John Dowell could almost be considered a fool if he weren’t so lovable.  He narrates The Good Soldier in such an unpretentious manner that the reader comes to feel quite sorry for his ignorance. He relates the nine year time span of the friendship and seems to come to realizations just a tad after the reader does.

Florence Dowell, is a somewhat pedantic, self-absorbed woman who we come to find has enjoyed the pleasures of a few gentlemen prior to her marriage to John.  She had set such high standards for a prospective husband and so assumed no one would be willing to meet them and is taken quite aback when John literally sweeps her away.  After they marry, Florence plays up her heart condition leaving John as nurse, rather than husband.

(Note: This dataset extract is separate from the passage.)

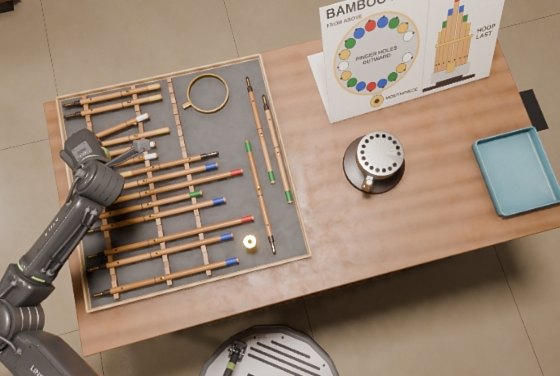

Captain Edward Ashburnham, the “good soldier”, is of course, not the man, nor the friend, he is at first thought to be.  This all comes rather slowly to John Dowell’s attention while the good captain carries on womanizing, drinking and gambling.

The shrewd Leonara Ashburnham is the most cognizant of the deceptions that surround her.  She is a cold and proper Irish Catholic who has held her tongue for so long she no longer has much use for it.  Having kept her wits about her, she plans for every detail, including employing a woman to be her husband’s mistress so as to keep him in sight.


You may well ask why I write.  And yet my reasons are quite many.  For it is not unusual in human beings who have witnessed the sack of city or the falling to pieces of a people to desire to set down what they have witnessed for the benefit of unknown heirs or of generations infinitely remote; or, if you please, just to get the sight of our their heads.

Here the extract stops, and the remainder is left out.